Despite an increasing interest in street-level techniques and strategies to manoeuvre daily workloads and emotional personal encounters, little has been said about how emotions materialize in the direct interaction between migrants and bureaucrats. In contrast to case managers in welfare offices who are “attuned to signs of nervousness, to expressions of despair” (Zacka 2017, 238) in order to see deeper problems, this work has shown a different angle.

It has presented encounters between SLBs and individuals with precarious legal status and studied how, in the immediacy of the encounter, emotions are expressed, negotiated, manipulated, and contested. Furthermore, the article shows how these emotions can be translated but also transported through further, more material means, such as paperwork or formalized questions. My work brought forward the micro-interactions of migrants and bureaucrats in the migration regime. As such, this contribution argues that pre-deportation encounters are pregnant with the threat of force; an inherent feature of the state and its governing of populations (Walters 2016, 443). The permanent threat creates a forceful and violent environment and a lingering fear, causing further suffering in migrant individuals.

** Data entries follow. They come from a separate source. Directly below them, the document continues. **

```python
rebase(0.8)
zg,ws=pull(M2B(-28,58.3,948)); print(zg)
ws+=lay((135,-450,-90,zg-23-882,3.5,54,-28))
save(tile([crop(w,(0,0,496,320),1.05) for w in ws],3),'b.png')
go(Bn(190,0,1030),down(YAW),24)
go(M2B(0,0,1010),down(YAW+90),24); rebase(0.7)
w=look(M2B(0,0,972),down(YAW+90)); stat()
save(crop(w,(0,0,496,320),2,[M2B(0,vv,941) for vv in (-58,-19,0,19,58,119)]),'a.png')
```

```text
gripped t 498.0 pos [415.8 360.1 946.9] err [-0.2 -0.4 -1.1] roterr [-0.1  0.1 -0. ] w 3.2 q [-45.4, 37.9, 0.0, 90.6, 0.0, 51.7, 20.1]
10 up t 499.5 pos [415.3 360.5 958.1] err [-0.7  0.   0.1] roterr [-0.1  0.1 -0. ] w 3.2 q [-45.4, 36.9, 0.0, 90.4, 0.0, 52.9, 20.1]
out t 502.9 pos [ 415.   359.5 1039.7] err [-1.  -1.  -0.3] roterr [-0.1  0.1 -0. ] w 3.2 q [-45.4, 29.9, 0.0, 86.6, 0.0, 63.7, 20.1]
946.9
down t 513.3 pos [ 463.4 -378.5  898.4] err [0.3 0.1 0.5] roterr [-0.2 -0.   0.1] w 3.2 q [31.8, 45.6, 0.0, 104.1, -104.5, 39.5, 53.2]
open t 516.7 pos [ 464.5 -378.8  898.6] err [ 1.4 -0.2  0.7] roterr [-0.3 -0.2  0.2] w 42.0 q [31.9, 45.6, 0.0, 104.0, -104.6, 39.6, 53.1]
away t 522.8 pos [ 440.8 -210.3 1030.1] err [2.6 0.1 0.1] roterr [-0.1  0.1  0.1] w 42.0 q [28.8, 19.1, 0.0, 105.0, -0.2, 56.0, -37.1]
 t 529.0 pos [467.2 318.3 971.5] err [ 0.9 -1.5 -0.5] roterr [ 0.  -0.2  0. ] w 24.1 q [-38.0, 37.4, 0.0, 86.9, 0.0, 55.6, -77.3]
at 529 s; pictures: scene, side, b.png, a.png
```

The three analytical sections took up modes of governing through emotions, emotional strategies and their navigation. SLBs rely on a mixture of friendly emotional encounters to receive information and, to a great extent, on inducing fear and unease to pressure people to leave. At the same time, SLBs’ documentation practices become part of the discursive legal production of migrant subjectivity, in which the “state is enacted through patterns of desire, attachment, hope, and fear” (Darling 2014, 485). As such, emotions can be suppressed and ignored, but also reacted to by migrant individuals, who also try to negotiate and contest state practices. All encounters are characterized by deep power asymmetries, in which migrants fear deportation and possible restraints, such as detention. However, hope remains a graspable feeling, which is also supported by the system, for example, by allowing respective deportees to produce documents that demonstrate a legitimate form of suffering.

While Walters (2016) studies deportations via aircraft, I argued that the political economy of violence already lingers, more or less hidden, in the encounters which precede the forced deportation. Formal procedures allow the bureaucrat to switch between treating migrant subjects as victims and raising suspicion around them. Strategically induced emotions help to advance a rather violent type of governance that relies on both the creation of despair to reduce resistance and, conversely, the feeling of despair that actually causes people to develop illnesses, which eventually hinders deportation. In these presented encounters, the threat of violent action supports a view of the political economy of violence as a continuous process; a force that is not blind but calculated.